Mi padre tenía una forma de hablar con ella que era como si no le hablase, como si estuviera interpretando un papel para un público invisible que estaba con ella.
– Malditos críos. Su maldito odio ha hecho mella en mí, y me lo noto como si tuviera una araña en el intestino grueso.
– No es odio, George -dijo ella-, es amor.

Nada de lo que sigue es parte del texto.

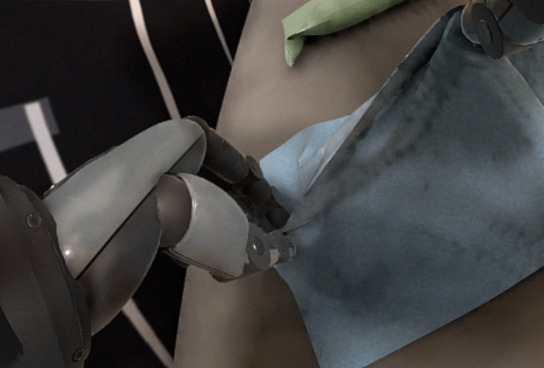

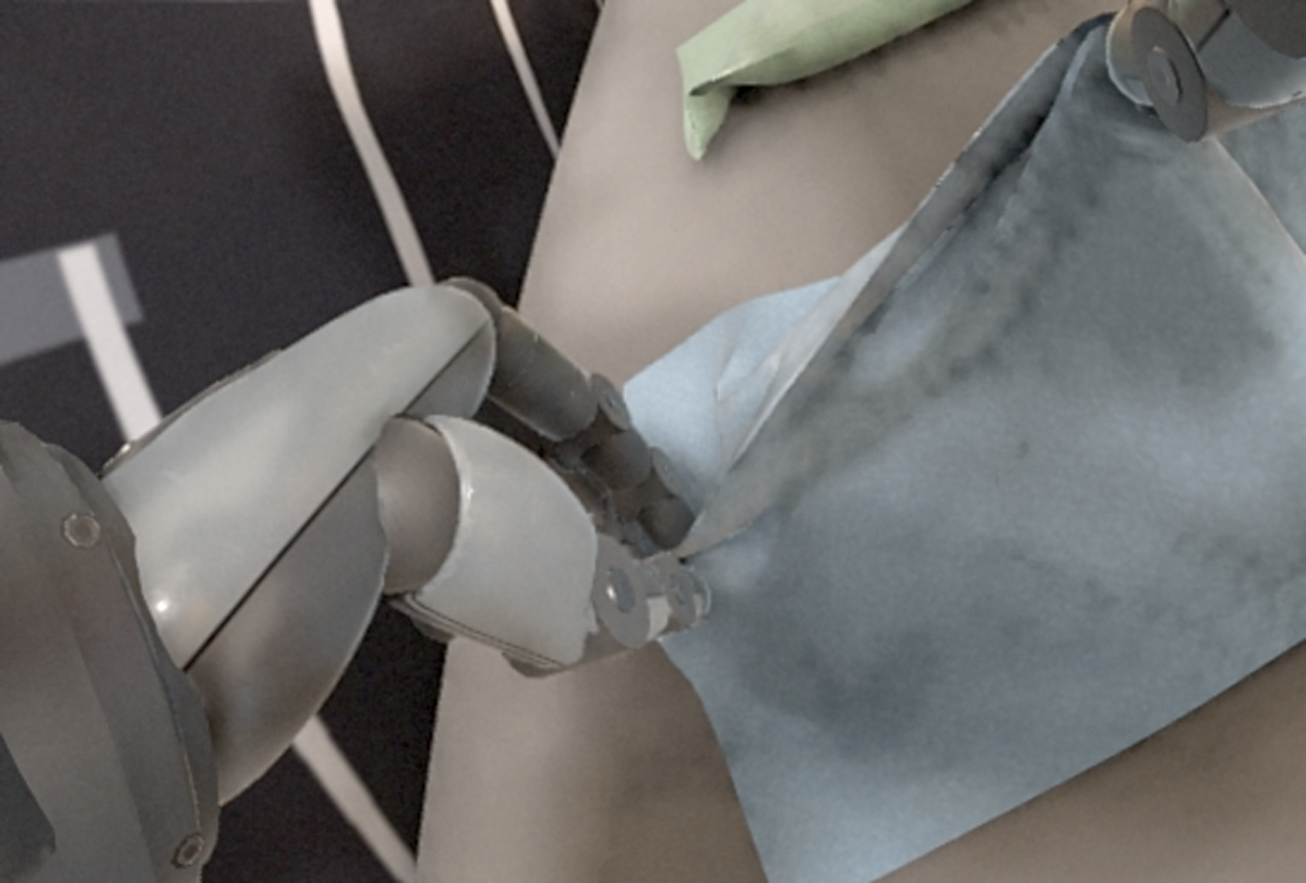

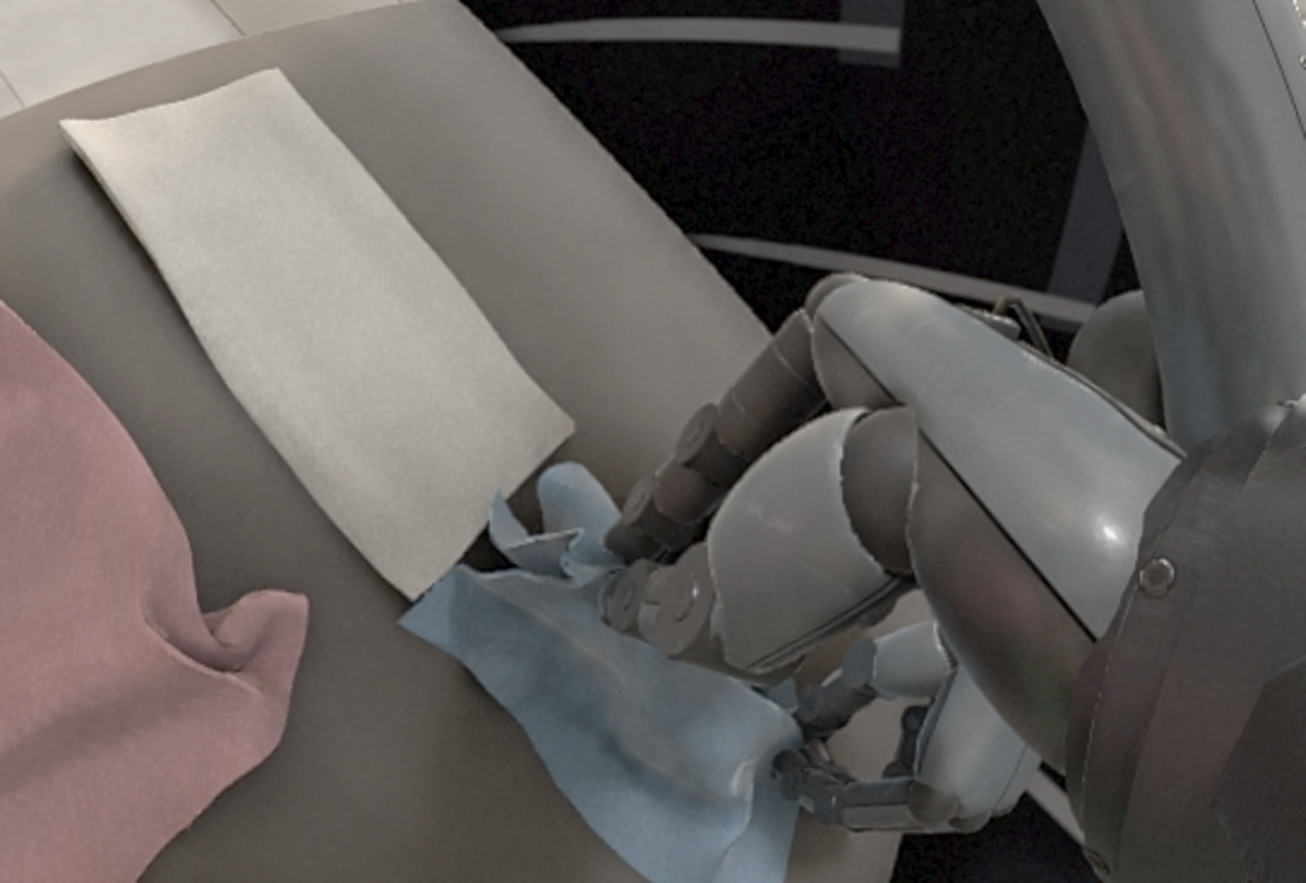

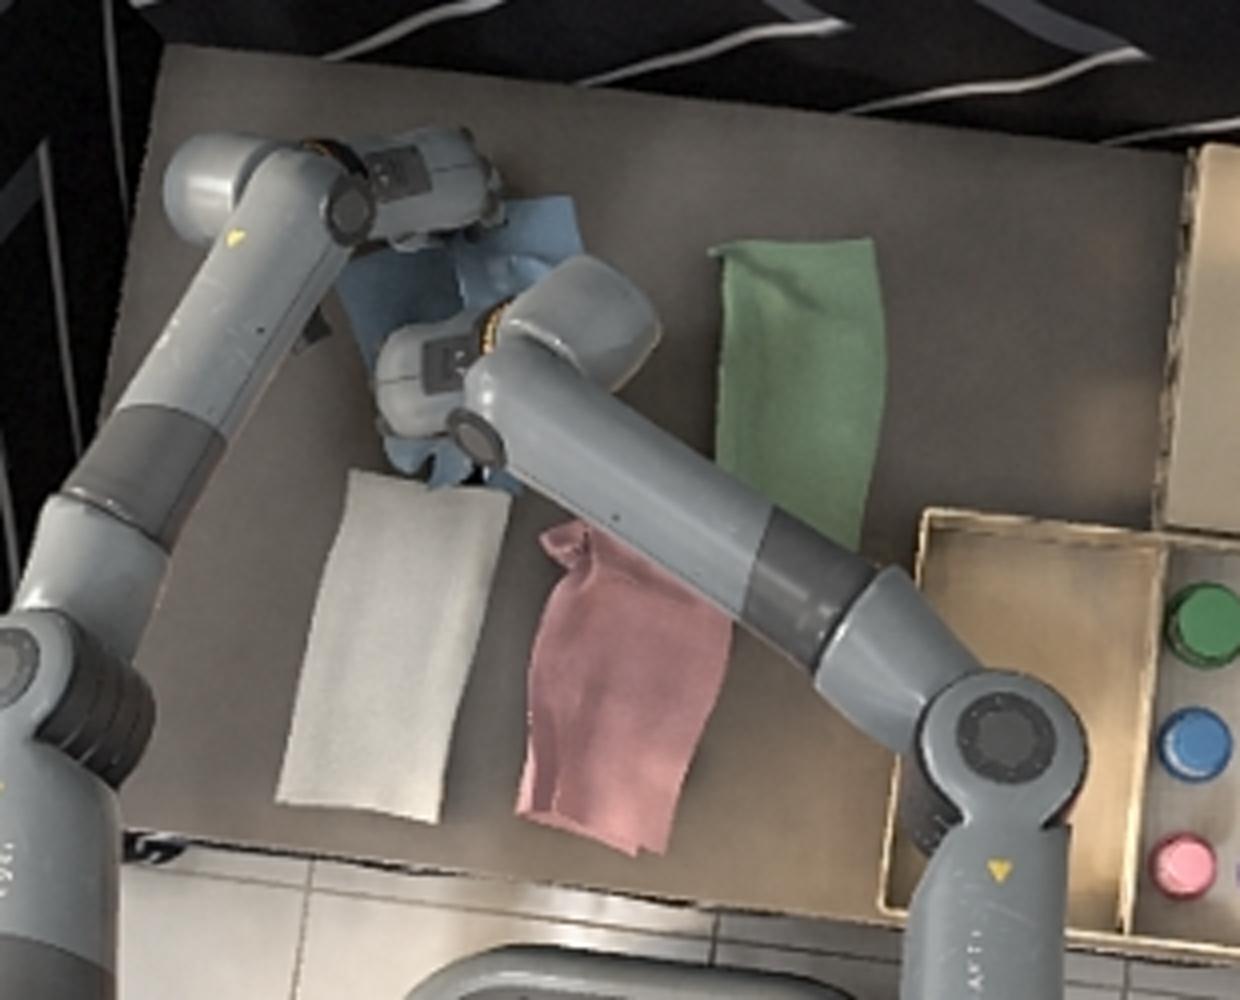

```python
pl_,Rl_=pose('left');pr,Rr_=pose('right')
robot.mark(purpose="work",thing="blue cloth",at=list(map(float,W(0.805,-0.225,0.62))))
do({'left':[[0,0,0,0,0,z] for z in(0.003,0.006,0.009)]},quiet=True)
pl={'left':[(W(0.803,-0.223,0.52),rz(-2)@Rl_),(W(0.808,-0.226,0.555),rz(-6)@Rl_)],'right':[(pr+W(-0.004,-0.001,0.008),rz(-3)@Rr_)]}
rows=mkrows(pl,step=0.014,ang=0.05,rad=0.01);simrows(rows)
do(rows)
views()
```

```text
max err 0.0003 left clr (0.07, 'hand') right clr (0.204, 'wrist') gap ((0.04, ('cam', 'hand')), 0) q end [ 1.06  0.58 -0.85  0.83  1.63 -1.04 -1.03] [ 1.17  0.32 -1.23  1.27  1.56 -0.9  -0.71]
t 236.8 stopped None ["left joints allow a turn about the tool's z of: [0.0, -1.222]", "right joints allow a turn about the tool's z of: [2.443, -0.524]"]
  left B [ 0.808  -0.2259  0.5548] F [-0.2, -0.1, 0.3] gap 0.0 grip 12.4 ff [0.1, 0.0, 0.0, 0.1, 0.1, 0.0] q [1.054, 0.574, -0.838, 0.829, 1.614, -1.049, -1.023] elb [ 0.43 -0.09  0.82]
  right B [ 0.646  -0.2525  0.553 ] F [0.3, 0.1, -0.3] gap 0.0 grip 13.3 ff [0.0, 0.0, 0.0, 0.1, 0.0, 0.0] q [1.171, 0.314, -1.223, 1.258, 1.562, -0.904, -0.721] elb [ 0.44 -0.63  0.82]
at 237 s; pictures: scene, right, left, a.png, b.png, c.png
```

– Es odio, Cassie. Cada día tengo que enfrentarme a ese odio y sé lo que es.
– Es amor -insistió ella-. Ellos quieren amarse los unos a los otros y tú te interpones. Nadie te odia. Tú eres el hombre ideal.
– Me odian hasta la médula. Les gustaría matarme, y ahora se han puesto manos a la obra. Pim, pam. Estoy acabado. Ahora me tirarán la basura.
– George, si tan mal te sientes -dijo mi madre-, ya puedes correr a ver al doctor Appleton.
Siempre que mi padre se ganaba la simpatía que trataba de obtener, se ponía brusco y hacía payasadas.
– No quiero ver a ese bastardo. Me dirá la verdad.
Mi madre debió de darse la vuelta, porque el que habló fue mi abuelo.
– La verdad es siempre un consuelo -dijo-. Sólo el demonio ama la mentira.
Su voz, interpuesta entre las otras dos, parecía más amplia pero más débil que las suyas, como si el abuelo fuera un gigante que hablara desde lejos.
– El demonio y yo, abuelo -dijo mi padre-. A mí me gustan las mentiras. Digo mentiras todos los días. Me pagan por decirlas.
Sonaron unos pasos en el suelo sin alfombrar de la cocina. Mi madre cruzaba frente a las escaleras, en el rincón de la casa diagonalmente opuesto al que ocupaba mi cama.
– ¡Peter! -gritó-. ¿Estás despierto?
Cerré los ojos y me relajé hasta deslizarme en mi cálida guarida. Las mantas calentadas por mi cuerpo se convirtieron en blandas cadenas que tiraban de mí hacia abajo; sentía en la boca una rancia ambrosía arrulladora. El empapelado amarillo limón, en el que se veían unos pequeños medallones oscuros con unas caras que parecían gatos con el ceño fruncido, permanecía grabado en mis párpados, en negativo sobre fondo rojo. Volví a mi sueño anterior. Penny y yo estábamos detrás de un árbol. Los primeros botones de su blusa, unos botones que parecían perlas, estaban desabrochados como lo habían estado hacía unas semanas, antes de las vacaciones de Navidad, en el oscuro Buick aparcado junto al instituto. A la altura de nuestras rodillas sonaba el ruido de la calefacción. Pero el sueño transcurría en pleno día, en un bosque de árboles delgados atravesados por la luz. Un arrendajo pendía colgado del aire completamente inmóvil; tenía todas sus plumas iluminadas, y parecía un colibrí, pero tenía las alas pegadas a los costados y sus ojos despiertos como cuentas de cristal negro. Al moverse pareció un pájaro disecado movido por hilos; pero estaba vivo.